By Steven Lamb | August 25, 2004 | Last updated on August 25, 2004
2 min read

(August 25, 2004) It has become something of a foregone conclusion that the Bank of Canada will soon tighten interest rates, but the question remains: How fast and how far will rates go?

At a meeting earlier this week of the Canadian Association of Business Economists in Kingston, Ontario, Bank of Canada deputy governor David Longworth hinted that the bank would start tightening credit at its next policy meeting on September 8. In July, the Bank of Canada left its key overnight lending rate unchanged at 2%, but earlier this month, the U.S. Federal Reserve boosted rates 25 basis points to 1.5%.

Longworth pointed to Canada’s GDP growth, which hit an annualized rate of 5% in the second quarter — a full 1% over the bank’s target. Inflation, however, has yet to kick in according to data released this morning by Statistics Canada.
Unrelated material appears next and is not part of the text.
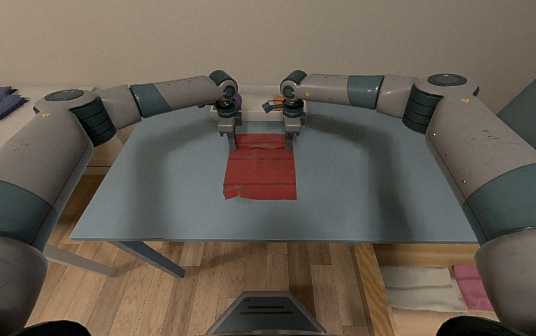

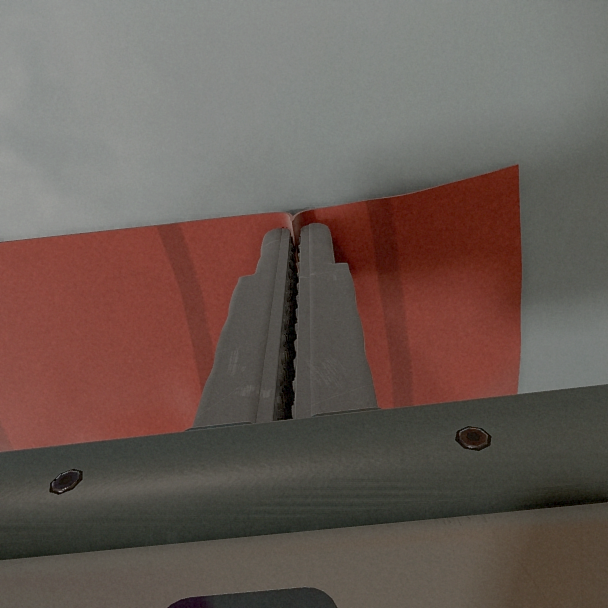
Excluding energy, the consumer price index remained at 1.6% in July.

But the central bank wants to make sure inflation stays under control.

“It’s a very reasonable scenario that the bank will raise interest rates, come September,” says Benjamin Tal, senior economist at CIBC World Markets. “The relative softness in the U.S. and the strong Canadian dollar, to me suggests that even if they start moving in September, the overall increase will be fairly limited.

He says CIBC World Markets is expecting rates to rise by only 75 basis points by the end of 2005, so hikes in 2004 will likely be few and far between.

While the soaring price of crude oil has driven the overall consumer price index higher, Tal says the drag that higher energy costs imposes on the rest of the economy will actually have a deflationary affect.

With oil prices appearing to be under control, recently backtracking from record highs near $50 US per barrel, the risk of deflation seems to subsiding. But the Bank of Canada will likely tread carefully.

So what do slowly rising interest rates mean for the fixed income portion of your clients’ portfolio?

“I think the bond market has been factoring in too much bad news over the past month or two and I think we are due for a correction,” he says. “These kinds of comments will work to help the bond market. I think over the next month or two we’ll see yields rising a little bit.”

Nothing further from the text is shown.